Les accords de Matignon promettaient une paix durable. Depuis, nous avons connu notamment un double assassinat, la tentative de meurtre du sous-préfet de Sartène, et la destruction totale d'un immeuble administratif, sans compter quelques autres actions de moindre envergure...
Les accords de Matignon ne peuvent pas ramener la paix pour trois raisons fondamentales :
La première tient au fait que les nationalistes n'ont renoncé à rien tandis que l'Etat a
échoué dans ses tentatives de maintenir l'ordre : il arrête bien peu de gens et n'en fait condamner que moins encore.
" Le pré-accord de Matignon n'est que la première étape, un pas de plus vers la souveraineté " (Jean-Guy Talamoni)
" L'Etat colonial ne comprend que les rapports de force. " (Jean-Guy Talamoni) " Notre solidarité avec ceux du maquis est évidente " (Paul Quastana)
Il n'y a que ceux qui ne veulent pas entendre qui n'entendent pas.
La deuxième raison tient à la mécanique : il est impossible de rassembler toutes les composantes de la galaxie nationaliste corse parce qu'elles sont rivales entre elles et qu'elles ont des intérêts divergents. Dès lors, il y en aura toujours quelques-unes pour continuer à commettre des attentats.
La troisième raison est que la paix, pour désirable qu'elle soit, ne peut être achetée à n'importe quel prix. En particulier, il n'y a pas de paix possible sur le sacrifice républicain : la " corsisation " des emplois et les privilèges fiscaux, c'est la préférence régionale, ce n'est que la déclinaison de la préférence nationale. La leçon de Munich n'est pas réservée au nazisme. Ou alors c'est qu'on n'a rien compris.
Ayant dit tout ce que la politique actuelle avait de détestable, j'ai le devoir de dire ce que je préconise pour une Opposition revenue au pouvoir.
1) Je n'ai aucune objection contre les mesures de décentralisation, de simplification et de clarification administratives. Je souhaite même leur généralisation au pays tout entier.
2) Les soutiens à l'économie ont naturellement leur utilité, encore que la création de richesse par habitant en région Corse soit supérieure à celle du Languedoc-Roussillon.

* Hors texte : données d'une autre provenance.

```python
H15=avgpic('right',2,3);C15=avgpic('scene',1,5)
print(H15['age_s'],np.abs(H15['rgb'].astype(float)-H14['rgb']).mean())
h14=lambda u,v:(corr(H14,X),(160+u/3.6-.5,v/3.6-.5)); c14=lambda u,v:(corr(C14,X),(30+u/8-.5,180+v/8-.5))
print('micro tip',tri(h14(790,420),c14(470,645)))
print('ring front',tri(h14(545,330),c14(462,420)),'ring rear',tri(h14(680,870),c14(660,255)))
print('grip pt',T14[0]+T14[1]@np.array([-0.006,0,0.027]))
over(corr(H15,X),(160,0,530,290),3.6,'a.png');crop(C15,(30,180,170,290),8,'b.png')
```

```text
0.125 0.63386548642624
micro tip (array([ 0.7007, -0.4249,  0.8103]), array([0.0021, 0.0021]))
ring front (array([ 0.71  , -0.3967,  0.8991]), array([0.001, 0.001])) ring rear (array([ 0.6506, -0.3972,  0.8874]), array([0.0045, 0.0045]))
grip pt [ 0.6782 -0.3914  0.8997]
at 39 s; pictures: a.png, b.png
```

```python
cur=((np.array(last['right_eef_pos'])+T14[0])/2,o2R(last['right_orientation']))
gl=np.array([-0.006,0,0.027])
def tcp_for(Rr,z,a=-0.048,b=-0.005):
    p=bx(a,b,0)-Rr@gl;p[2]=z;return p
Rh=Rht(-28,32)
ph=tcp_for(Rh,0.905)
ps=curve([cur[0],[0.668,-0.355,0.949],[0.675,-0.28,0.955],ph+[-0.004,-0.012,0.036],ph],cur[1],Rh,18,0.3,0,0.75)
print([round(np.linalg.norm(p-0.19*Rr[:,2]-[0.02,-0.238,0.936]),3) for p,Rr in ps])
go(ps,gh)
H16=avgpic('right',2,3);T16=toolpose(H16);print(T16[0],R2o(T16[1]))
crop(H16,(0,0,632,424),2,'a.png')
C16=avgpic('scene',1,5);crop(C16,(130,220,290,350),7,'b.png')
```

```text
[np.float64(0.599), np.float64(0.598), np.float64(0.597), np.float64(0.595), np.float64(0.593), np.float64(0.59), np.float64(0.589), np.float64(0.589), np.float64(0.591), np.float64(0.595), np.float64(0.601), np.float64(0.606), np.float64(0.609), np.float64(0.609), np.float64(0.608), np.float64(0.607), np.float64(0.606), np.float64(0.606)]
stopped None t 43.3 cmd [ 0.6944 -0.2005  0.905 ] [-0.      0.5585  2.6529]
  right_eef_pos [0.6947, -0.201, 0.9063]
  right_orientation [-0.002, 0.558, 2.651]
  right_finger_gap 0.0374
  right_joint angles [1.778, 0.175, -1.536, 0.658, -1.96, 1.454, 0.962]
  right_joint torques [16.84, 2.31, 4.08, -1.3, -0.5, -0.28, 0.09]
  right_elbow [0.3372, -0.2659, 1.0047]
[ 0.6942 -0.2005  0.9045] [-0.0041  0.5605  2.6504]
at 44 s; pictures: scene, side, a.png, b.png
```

3) Il faut faire apparaître clairement la volonté politique de tous ceux qui habitent en Corse : on peut y arriver par une dissolution de la Assemblée de Corse - dont beaucoup d'élus actuels préconisent une politique contraire à celle qu'ils ont proposé au corps électoral. On peut y arriver aussi par tout autre consultation de la population.
4) La France a des devoirs à l'égard de la Corse. Cette région est de celles qui ont payé le plus lourd tribut dans toutes les guerres. Quels que soient leurs engagements, les Corses sont toujours courageux. Et par conséquent la culture locale mérite le respect et elle mérite d'être protégée.
Elle est l'héritière des grands civilisations méditerranéennes.
5) Il est scandaleux que la Corse soit la seule grande île de la Méditerranée dépourvue d'autoroute. La liaison Ajaccio-Bastia est une priorité. Les autoroutes ont été en Sicile le meilleur instrument de lutte contre la mafia. L'enclavement de la Corse favorise le clanisme. La facilité des circulations est facteur d'homogénéité et d'unité nationale.
6) La présence policière en Corse est insuffisante, les moyens techniques de la police sont faibles, les ressources de la loi ne sont pas utilisées dans toutes leurs facultés, la recherche du renseignement ne dispose pas des moyens financiers indispensables. La presse peut écrire que M. Colonna, recherché par toutes les polices de France, serre la main des gendarmes à la terrasse d'un café et Mme Guigou confirme que c'est très probable car, dit-elle, il est " protégé "...
En 1998, deux ministres actuels du gouvernement (Glavany et Paul) signaient un rapport sur la Corse en concluant " que soit définitivement abandonnée l'idée que la paix civile s'achète ou se vend, à coup de nouvelles dérogations fiscales, de dettes effacées ou d'amnisties excessives. "
Leur gouvernement fait le contraire.
La Corse demande du courage, de la générosité, de la persévérance et une conviction républicaine.